Fare una vittoria vorrebbe dire, con ogni probabilità, ritrovarci fra le prime otto. Più che la classifica sarebbe la continuità il fattore determinante. Per il resto voglio vedere da parte dei miei una migliore gestione della palla e un miglior approccio. Voglio un Castel Rigone che faccia la partita dai primi minuti e non dopo mezzora. E non dobbiamo sempre forzare la giocata. Abbiamo i palleggiatori per far girare la palla aspettando di trovare l’imbucata giusta. Finché ce l’abbiamo noi il pallone non ce l’hanno gli altri. Questa deve essere la nostra filosofia.

“Earning a win would mean, in all likelihood, finding ourselves in the top eight [teams to stay in Serie C next year]. Keeping momentum would be more important than the table as the decisive factor. As for the rest, I want to see from my players better ball-handling and a better approach. I want a Castel Rigone that takes the game from the first minutes and doesn’t wait a half-hour. And we always must force the game. We have the dribblers to run the ball around looking to find the right opening. As long as we have the ball, the others don’t have it. This must be our philosophy.”
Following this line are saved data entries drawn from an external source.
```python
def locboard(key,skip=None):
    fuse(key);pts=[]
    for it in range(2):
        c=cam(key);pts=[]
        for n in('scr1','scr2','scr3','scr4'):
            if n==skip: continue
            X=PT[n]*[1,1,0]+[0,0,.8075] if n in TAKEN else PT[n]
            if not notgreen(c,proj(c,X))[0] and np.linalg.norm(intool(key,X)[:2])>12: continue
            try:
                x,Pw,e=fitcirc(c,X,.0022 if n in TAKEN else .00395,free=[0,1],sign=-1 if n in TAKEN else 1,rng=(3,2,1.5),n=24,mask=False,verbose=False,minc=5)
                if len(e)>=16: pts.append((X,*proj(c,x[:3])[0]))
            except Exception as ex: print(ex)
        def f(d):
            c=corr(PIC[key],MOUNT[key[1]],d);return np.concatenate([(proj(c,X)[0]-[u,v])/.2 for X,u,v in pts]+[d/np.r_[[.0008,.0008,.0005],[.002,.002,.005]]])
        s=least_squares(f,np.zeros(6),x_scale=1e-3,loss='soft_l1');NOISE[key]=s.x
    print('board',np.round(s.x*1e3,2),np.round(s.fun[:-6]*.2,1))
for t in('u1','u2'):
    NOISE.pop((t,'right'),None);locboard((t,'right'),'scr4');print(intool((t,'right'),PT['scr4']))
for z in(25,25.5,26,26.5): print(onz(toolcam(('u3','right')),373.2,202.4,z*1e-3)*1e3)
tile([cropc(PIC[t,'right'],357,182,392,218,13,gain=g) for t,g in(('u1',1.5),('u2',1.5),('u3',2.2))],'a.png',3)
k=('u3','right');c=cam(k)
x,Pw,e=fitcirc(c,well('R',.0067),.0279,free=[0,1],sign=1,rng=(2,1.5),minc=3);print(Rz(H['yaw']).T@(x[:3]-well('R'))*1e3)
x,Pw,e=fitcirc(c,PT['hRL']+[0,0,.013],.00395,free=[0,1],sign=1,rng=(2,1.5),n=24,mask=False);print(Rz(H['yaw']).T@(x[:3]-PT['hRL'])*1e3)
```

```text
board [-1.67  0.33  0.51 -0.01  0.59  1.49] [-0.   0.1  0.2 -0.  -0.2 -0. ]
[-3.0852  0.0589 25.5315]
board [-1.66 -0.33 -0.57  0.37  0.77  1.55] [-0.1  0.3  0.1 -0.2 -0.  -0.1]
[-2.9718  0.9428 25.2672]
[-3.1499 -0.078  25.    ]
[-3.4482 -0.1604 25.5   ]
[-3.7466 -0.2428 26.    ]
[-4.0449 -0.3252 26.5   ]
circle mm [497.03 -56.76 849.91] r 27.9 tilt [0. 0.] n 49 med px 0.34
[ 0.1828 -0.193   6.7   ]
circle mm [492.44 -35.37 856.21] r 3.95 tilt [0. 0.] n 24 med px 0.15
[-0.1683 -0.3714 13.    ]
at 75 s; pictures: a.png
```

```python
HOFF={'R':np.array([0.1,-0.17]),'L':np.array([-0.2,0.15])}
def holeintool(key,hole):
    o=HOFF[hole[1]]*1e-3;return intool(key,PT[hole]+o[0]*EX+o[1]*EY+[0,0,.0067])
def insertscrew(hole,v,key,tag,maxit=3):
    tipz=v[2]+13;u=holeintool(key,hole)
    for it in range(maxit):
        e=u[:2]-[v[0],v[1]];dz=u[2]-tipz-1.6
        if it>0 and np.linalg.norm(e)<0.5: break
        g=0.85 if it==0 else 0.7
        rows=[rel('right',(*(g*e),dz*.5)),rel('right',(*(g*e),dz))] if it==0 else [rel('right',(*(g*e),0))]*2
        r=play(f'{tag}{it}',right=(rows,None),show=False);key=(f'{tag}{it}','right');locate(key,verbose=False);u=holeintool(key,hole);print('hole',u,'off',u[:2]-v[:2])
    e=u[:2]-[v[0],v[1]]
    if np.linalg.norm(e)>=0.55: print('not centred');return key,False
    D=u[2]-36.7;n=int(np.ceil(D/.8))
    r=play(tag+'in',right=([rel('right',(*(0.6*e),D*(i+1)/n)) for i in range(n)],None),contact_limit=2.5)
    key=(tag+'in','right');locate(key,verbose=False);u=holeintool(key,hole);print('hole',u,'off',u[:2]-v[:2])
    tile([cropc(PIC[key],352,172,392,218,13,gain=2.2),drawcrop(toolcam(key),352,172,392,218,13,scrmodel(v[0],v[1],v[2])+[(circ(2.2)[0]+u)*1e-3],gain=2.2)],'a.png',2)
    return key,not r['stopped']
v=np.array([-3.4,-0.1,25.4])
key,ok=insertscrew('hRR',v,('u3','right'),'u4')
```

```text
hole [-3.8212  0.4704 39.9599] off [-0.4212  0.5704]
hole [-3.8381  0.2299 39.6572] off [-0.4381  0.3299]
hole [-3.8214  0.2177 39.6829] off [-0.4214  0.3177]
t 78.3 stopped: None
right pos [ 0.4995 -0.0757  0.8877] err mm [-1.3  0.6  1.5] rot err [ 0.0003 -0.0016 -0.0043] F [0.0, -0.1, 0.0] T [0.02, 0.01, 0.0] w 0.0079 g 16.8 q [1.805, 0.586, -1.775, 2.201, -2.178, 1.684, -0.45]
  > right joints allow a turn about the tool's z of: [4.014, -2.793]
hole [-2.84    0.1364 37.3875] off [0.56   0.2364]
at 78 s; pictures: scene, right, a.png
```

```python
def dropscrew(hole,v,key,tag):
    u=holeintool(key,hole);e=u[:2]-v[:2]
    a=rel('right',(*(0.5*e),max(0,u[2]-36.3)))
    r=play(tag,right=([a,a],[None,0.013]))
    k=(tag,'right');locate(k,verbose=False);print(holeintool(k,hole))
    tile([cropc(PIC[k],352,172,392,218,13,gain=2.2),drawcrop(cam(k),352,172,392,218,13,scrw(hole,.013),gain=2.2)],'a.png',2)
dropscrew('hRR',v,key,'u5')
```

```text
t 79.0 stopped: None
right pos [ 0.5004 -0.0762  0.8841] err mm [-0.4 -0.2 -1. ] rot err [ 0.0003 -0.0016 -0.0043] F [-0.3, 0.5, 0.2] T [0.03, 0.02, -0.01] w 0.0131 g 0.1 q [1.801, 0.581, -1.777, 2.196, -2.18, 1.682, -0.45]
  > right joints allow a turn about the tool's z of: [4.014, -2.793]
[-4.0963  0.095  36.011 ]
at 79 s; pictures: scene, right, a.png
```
Fusi, while looking to get results, is focusing more on nurturing the team’s recent form. Specifically, he wants them to play strongly from the start (which they’ve not done well), to press, and to play more of a possession game. Like the banal maxim (from last week) that you “have to score more than the other team,” a common coaching phrase is: “if they other team doesn’t have the ball, they can’t score,” the mantra of the possession-based game. Such a style depends on a high level of technical skill, and a high level of teamwork, and lots of movement by everyone off the ball. It is what Barcelona has done: pressing to win the ball, and then being patient once they have it. Of course, there’s only one Barcelona. Such an approach is highly demanding, mentally and physically, of players, but Fusi seems to be happy with his men, so we’ll see how their play evolves.

Melfi has been naughty.

Footnote no. 2. Fines from a fracas. The Court of Sport in Italy has slapped Castel Rigone’s next opponents, Melfi, with a fine of 10,000 euros, because fans at their home game on Sunday abused the referee, and also turned on an observer of the Professional Referees Association (Can Pro) with repeated insults, expletives, threats and even physical kicks to the leg and slaps to his face (Melfi drew the game 1-1). Melfi team executives were even involved in the fray, and have been sanctioned with ‘inibizione‘, which means that they cannot be involved with team administration for the designated periods of time (it’s a suspension).